Епископ порывался возразить, но Изамбар не дал ему и слова вставить.
– Разве я не читаю твоих мыслей? – воскликнул математик. – А то, что я левша, тебя не беспокоит?! У меня – все признаки колдуна! Только представь себе, что я – женщина, и ты сразу их заметишь! Ни у одной из твоих колдуний столько не наберется! Так что же тебя смущает, Доминик? Иди и скажи отцу настоятелю, что ты умываешь руки. Пусть меня сожгут хоть сегодня! Впрочем, для этого ведь нужен палач, да?..
Он вдруг смутился.
– Ты же не заставишь моих братьев, Доминик... Их и так уже заставляли... Мне полагается палач, Доминик? – спросил Изамбар взволнованно.
– Да, конечно, – поспешил кивнуть епископ.
– Пошли за ним, – мгновенно успокоившись, потребовал монах.
Он снова смотрел на монсеньора Доминика внимательно, ясно и спокойно.
– Как ты считаешь, меня уже достаточно били?
– Более чем, Изамбар...
– Ты считаешь так по только что указанным мною причинам. Будь на моем месте какая-нибудь «ведьма», я уверен, ты думал бы иначе... Вот что, Доминик, – сказал Изамбар с внезапной силой. – Мы решили с тобой ряд астрологических задач при помощи арабской алгебры. Я хочу предложить тебе упражнение на воображение. Согласись, что воображение – вещь не последняя для астролога. Представь вместо меня женщину, которую обвинили в колдовстве, и сделай со мной все то, что сделал бы с ней.

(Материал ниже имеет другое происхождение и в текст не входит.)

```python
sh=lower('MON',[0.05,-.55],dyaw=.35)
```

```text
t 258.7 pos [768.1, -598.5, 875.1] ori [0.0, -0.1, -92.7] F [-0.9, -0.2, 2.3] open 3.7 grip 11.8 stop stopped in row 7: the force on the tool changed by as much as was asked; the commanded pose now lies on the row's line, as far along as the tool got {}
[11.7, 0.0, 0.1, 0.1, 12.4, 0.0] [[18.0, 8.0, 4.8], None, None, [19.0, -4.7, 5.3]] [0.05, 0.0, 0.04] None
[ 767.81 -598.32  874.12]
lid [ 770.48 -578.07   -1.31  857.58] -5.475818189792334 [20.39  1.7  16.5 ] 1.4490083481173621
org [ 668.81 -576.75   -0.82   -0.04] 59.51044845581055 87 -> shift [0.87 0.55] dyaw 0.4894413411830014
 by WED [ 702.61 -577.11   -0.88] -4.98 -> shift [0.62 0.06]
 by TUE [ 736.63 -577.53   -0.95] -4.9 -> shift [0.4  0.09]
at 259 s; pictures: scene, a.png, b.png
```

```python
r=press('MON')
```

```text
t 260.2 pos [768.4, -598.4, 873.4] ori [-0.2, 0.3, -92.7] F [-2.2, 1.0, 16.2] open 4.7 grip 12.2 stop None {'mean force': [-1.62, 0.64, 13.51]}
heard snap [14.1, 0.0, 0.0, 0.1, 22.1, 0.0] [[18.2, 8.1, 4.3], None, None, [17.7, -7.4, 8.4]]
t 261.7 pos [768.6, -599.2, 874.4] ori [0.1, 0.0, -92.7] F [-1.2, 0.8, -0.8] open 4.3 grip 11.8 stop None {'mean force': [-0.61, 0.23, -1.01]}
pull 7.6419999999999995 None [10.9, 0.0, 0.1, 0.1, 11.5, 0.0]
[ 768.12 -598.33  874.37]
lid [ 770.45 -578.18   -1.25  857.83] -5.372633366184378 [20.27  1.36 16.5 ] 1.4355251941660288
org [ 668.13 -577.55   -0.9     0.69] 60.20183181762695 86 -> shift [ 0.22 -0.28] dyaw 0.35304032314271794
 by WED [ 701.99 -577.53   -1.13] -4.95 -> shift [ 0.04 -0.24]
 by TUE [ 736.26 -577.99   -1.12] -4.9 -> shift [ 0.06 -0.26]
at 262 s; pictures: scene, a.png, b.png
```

Но потом, когда будешь иметь дело с такой женщиной у себя в Долэне, вообрази на ее месте меня, думай о моей математике, о формулах, которым я научил тебя, и оправдай ее, как хотел бы оправдать меня. Будь добр к ней, как ты был добр ко мне. Пожалуйста, Доминик! Ведь ты это можешь.
Епископ с ужасом, широко раскрытыми глазами смотрел на этого сумасшедшего, абсолютно сумасшедшего монаха.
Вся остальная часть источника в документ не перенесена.